Another smoke signal appeared later in 1971 when Brewer & Shipley played Richard Harding’s iconic Quiet Knight music club in Chicago. The National Association of Broadcasters convention was in town. Because of that, the Federal Communications Commission was also in Chicago.
“It was one of the last times we played Chicago,” Shipley said in 1996. “Stations were beginning to drop the song because of what Vice-President Agnew said. So everybody comes down to see us. The place is packed: heavy-duty radio guys and some of the FCC, including the head of the FCC (Nicholas Johnson.) So I dedicated ‘One Toke ‘ to him. Afterward he came backstage with these broadcasters and he’s wantin’ to be our buddy, claiming his comments were taken out of context.”
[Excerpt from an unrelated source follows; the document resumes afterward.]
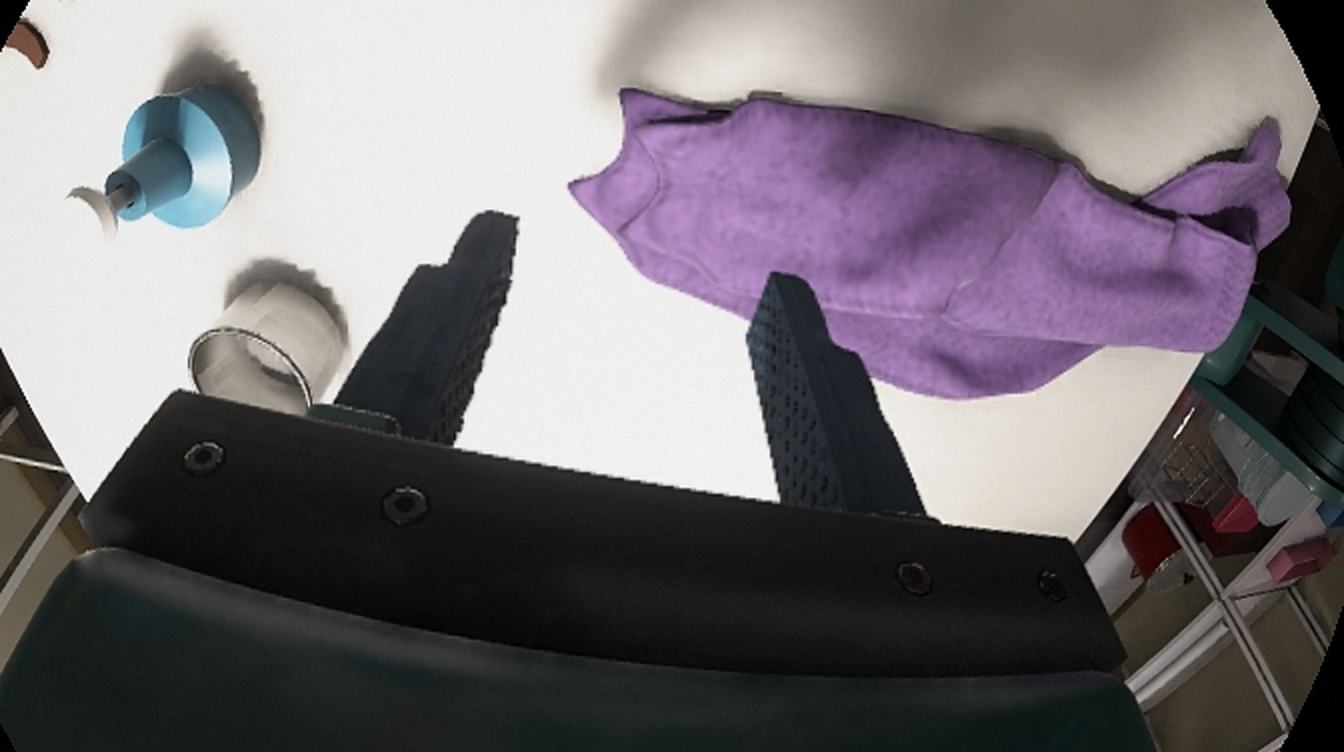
Yet, “One Toke Over the Line” was featured on the Lawrence Welk television show because of the reference to “sweet Jesus.” I rarely post videos, but I have to share this because I can’t think of any song covered by Welk and the Grateful Dead. Wait for the end for Welk’s spiritual endorsement:
“One Toke Over the Line” made it onto the soundtrack of the 1998 Johnny Depp film “Fear and Loathing in Las Vegas” and Shipley said that he and Brewer discussed a reggae follow-up. “Except we would put it in the past tense,” he said. ‘I must have been one toke over the line/I think I was one toke over the line.’ We like doing reggae, but you have to understand we’re a couple of white guys living south of Interstate 44 in the middle of the Ozarks.”
Shipley later became a television producer-director in Rolla and founded the Oral History of the Ozarks Project, a non-profit organization that produced documentaries about the Missouri Ozarks. Brewer relocated to the Branson area from Tulsa, Ok. because of the engineering scene for concerts and recording. Here is a comprehensive Brewer & Shipley website.
At one time we wanted to include Brewer & Shipley in our “Center of Nowhere” documentary about music and life in the Ozarks, but we ran out of money and time.
As was so often the case with bands across America, Whitney and his Springfield “Wrecking Crew” became the musical texture behind “Shanghai.” In the early 1970s Thompson, Whitney and Lou’s wife at the time Maralie (1930-2013) were playing in a band called Woogie that was in regular rotation in Columbia, Mo.
They landed a gig at a Rolla club called the Pub Mobile. The subterranean bar was part of an automobile museum on a plot of land owned by a guy who dated Donna Douglas–”Elly Mae Clampett’ on the Beverly Hillbillies. Tangential history like that is why I adore the Ozarks.
“We played in the basement of this antique car place on Route 66,” Thompson once told me. “The booths looked like old cars. Tom (Shipley) came to the Pub Mobile. He lived on the Gasconade (river) and played in Rolla. I was pretty wary of playing six nights a week in this lounge. We had to learn some top 40 stuff doing this gig. We always felt we brought disco to Rolla, Missouri.”
Brewer and Shipley performed with bass and guitar around Rolla. “And they were called Maralie and the Guise,” Shipley said in our 1996 conversation. “When Michael and I decided to put together a band, we got those guys.”